In the words of the grandfather upon hearing the news of the fallen tree:
“my first response was to laugh –not a laugh of callousness, but a laugh of joy at the goodness of God. I truly mean that. For me, the question isn’t, “Why do bad things happen to good people?” but “Why does anything good happen at all?” We certainly don’t deserve it.
I told Kevin [his son], “First, consider that the power went out. What a great blessing. Had it not gone out, Kevin, you would have been in the house with the kids when the tree struck the roof. Second, you badly needed to replace your roof anyway. Now you’ll get a brand-new one, and your insurance is going to pay for it! And third, I have a question, Kevin: Which trees were taken down in this storm? All the weak ones! The strong trees are still standing. You’ve received a natural pruning, making your property safer and healthier, leaving the strong trees for your family to enjoy. By next July, you won’t be able to tell a single tree was taken down.
The hand of God was everywhere to be seen in this situation, but, as I pointed out to Kevin, we have to be willing to see it –to receive it as God’s good in our lives.”

 Another wise, mentionable quote by Kevin’s father: “Does our daily focus on the ordinary events of life dampen our awareness of the providential and miraculous events occurring in and around us all the time?” It’s so easy to allow self-pity to imprison us in the walls of our own self-absorption. 
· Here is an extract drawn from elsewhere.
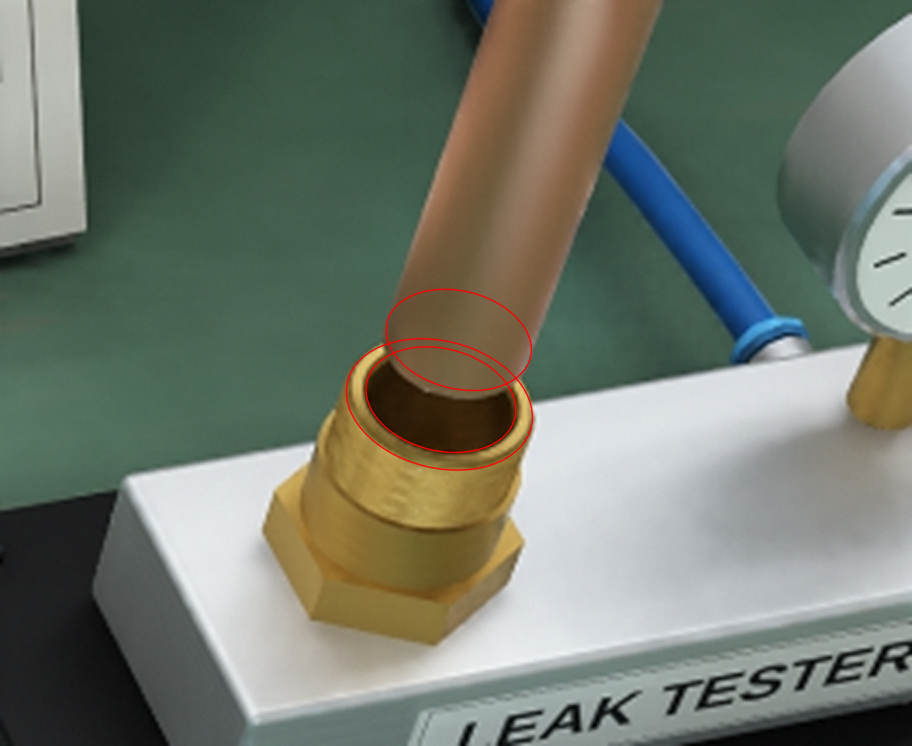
I know I am trying to laugh more readily and frequently at life’s everyday problems. Just in these past couple of weeks alone I have had to force myself to just laugh…to laugh when I got my first speeding ticket (even though I felt it was completely unfair given I was unfamiliar with the area and the speed limit changes abruptly and I am the kind of driver who should get speeding tickets for going under the limit for the most part); to laugh when I chipped my tooth on a gummy heart candy (you know how you accidentally grind your incisors when trying to use your tongue to remove some of the gummy from the molars, okay maybe this hasn't happened to anyone else....well this isn’t the first time it happened to me); to laugh at losing my first real job offer which I had my heart set on because I kind of forgot to get back to the company when I said I would because I got sidetracked that day as I was traveling to Oregon for a grad school interview (but, as my now relieved mom pointed out, perhaps God closed that door because of the safety risks involved in me going into Gary, IN, which, if you don’t know Gary, it has some pretty rough neighborhoods).
Now I am trying to laugh at how incredibly anxious I am about this whole grad school process…..getting into a PsyD program is supposedly more difficult than getting into medical school…what if I don’t get in? then what will I do? Begin a master’s program? Where will I go for that? Have I passed up those application deadlines yet? This has been my train of thought for the past couple weeks as I wait nervously. My anxiousness is so normal yet so absurd! It is so laughable! God will provide no matter what happens. He always has and He always will. Some people never even get a basic education and here I am begging God to allow me to get into a doctoral program.

It is kind of funny (and ironic that I find this funny on two different levels) how there are actually laugh therapy groups out there. But it is so important and healthy to laugh at the various absurdities, incongruities, and paradoxes of our lives. 

We all know of the health benefits of laughing –reduced levels of serum cortisol, increased oxygenation to the brain, increased immunoglobin A; and laughter allows us to be defenseless and open to new experiences and people in a non-judgmental way.

I like this quote: “If you don’t learn to laugh at trouble, you won’t have anything to laugh at when you grow old.”

Maybe I will forget my marriage and family therapy practice and go into laugh therapy….  

But, seriously, who are we to expect anything good to happen to us at all? Who are we to actually assume we deserve so much good and very little bad? We are not deserving of anything at all.

Laugh when something doesn't go your way -laugh at the paradox of how undeserving you are for the object or thing you can't seem to reach that you think you are so deserving of. If there is one thing in life that we do deserve, it is to laugh at ourselves for the fools we are.